First off, I'm keeping the hyphen in "spell-bound," despite no immediate Google-hits to back me up. Bound by a spell. Spell-bound. Like hell-bound. Which means "bound FOR Hell," so it's different. But still.

And second, re: "inedible," it's called synesthesia (or it's a close relative of synesthesia, at any rate). It's a reviewing convention, of sorts. As when someone's theatrical performance "stinks."

But you knew that.

Love, Rex

Rex Parker

PS anyone addressing me as "Darling Rex" is clearly my mother. Hi mom.

Anonymous

I think I'd remember if I were your mother.

And if you can't get any authority to agree with spell HYPHEN bound instead of spellbound, why won't you just give it up? Think hidebound and go from there.

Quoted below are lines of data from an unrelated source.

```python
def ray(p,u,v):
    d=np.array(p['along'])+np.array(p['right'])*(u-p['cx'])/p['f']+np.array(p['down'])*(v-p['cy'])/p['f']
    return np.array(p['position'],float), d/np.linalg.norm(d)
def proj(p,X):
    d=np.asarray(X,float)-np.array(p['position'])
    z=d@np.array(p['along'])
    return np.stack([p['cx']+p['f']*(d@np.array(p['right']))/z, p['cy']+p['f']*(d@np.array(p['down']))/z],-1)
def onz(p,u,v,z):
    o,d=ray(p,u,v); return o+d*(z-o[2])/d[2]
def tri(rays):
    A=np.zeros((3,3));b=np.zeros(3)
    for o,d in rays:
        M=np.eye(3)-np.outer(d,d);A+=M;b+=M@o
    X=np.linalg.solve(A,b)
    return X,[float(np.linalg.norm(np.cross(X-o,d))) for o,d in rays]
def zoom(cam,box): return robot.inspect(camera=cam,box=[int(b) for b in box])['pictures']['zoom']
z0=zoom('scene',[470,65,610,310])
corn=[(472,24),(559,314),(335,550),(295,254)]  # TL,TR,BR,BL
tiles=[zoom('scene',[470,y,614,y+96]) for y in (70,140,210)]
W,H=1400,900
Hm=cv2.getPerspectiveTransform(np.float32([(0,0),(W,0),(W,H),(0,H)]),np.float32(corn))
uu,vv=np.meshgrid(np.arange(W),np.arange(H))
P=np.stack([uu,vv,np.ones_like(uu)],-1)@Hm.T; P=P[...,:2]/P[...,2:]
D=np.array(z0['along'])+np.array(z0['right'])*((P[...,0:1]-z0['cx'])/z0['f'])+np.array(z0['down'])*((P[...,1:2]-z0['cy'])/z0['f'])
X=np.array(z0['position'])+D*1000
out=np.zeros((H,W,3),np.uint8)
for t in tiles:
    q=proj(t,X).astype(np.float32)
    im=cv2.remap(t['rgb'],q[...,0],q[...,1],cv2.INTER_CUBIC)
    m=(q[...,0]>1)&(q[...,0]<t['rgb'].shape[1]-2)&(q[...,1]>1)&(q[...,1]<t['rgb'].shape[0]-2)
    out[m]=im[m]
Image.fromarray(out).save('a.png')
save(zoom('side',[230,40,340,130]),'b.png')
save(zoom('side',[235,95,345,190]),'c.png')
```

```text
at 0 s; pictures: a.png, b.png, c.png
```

Hidebound slave to proper spelling,

Rex Parker

O Not My Mother, don't be cross (like my mother). I admit to your technical correctness. Think of the hyphen - as well as my stubbornly persisting in my wrongness - as a curious (if not lovable) eccentricity.

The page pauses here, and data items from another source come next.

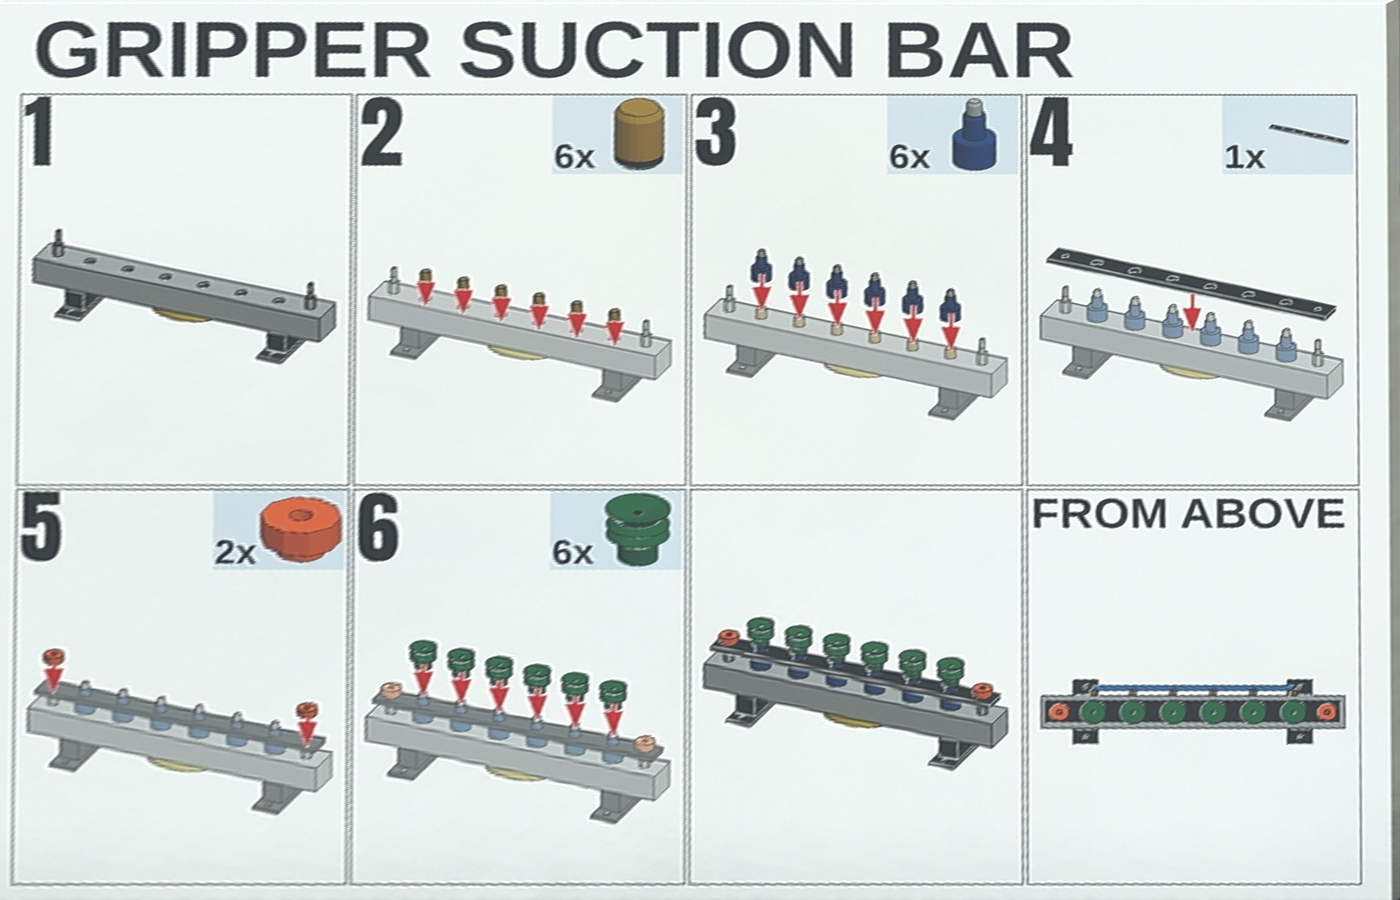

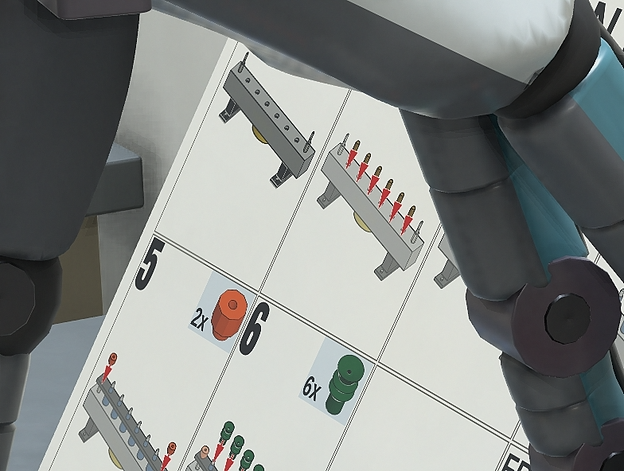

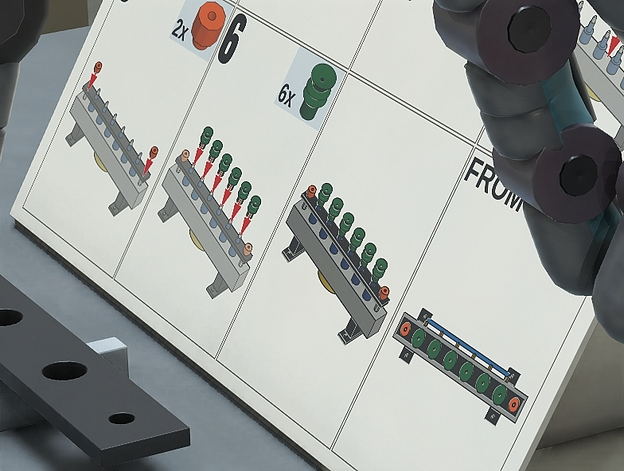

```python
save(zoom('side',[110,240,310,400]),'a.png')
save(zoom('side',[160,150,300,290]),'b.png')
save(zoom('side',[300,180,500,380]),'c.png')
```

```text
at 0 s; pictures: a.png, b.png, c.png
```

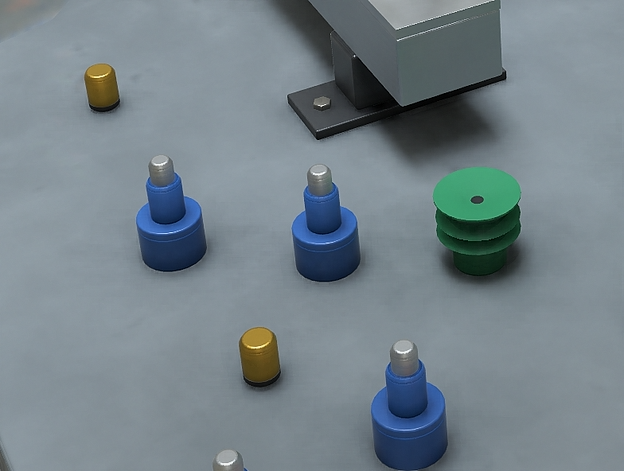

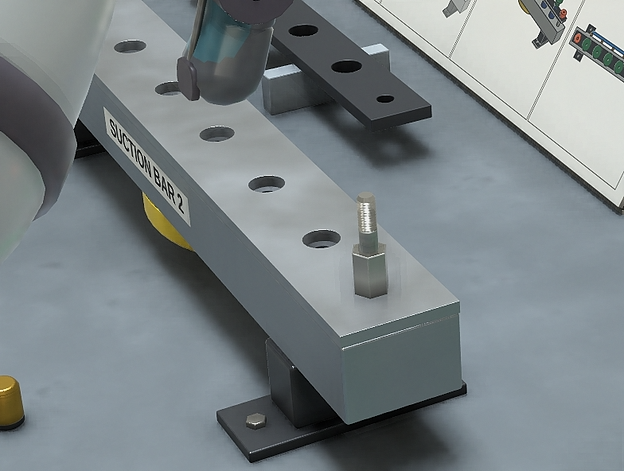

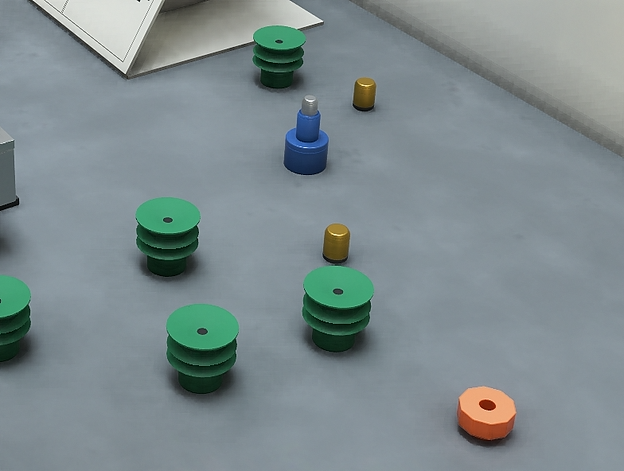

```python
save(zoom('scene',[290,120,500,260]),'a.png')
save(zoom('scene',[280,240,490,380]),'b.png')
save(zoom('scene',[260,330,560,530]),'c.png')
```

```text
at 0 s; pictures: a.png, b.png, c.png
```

You may continue to address me as "Darling," though. I like that.

Thanks for reading (I do mean that),
RP

Anonymous

"Inedible" stinks. So there.

Anonymous

God, I love your work, Rex.

Rob M

Hey Rex. Recently signed up for the iPad app and decided to puzzle along with your blogs archive. Best guess for diamond cutter is that a swing is slangily referred to as a cut, ergo Sosa, not known for his outfielding prowess, is a diamond cutter?

Rob M

Hi Rex. I recently signed up for the iPad app and I'm now puzzling through the blog archive. I think diamond cutter is referring to baseball slangs use of the word cut to describe a swing. Enjoying your evolution as a critical voice!

Di

I love doing the archive puzzles and then seeing what you had to say about them.

This post touched me because of your comments about Elizabeth Edwards. I met her at a book signing at Quail Ridge Books in Raleigh NC. She showed up in slacks and a kind of ratty sweater with her hair a little messy. Immediately put everyone at ease because she just looked like one of us.

She spoke beautifully and straight from the heart. And took the time to really talk to each person whose book she signed. I still cherish that signed copy.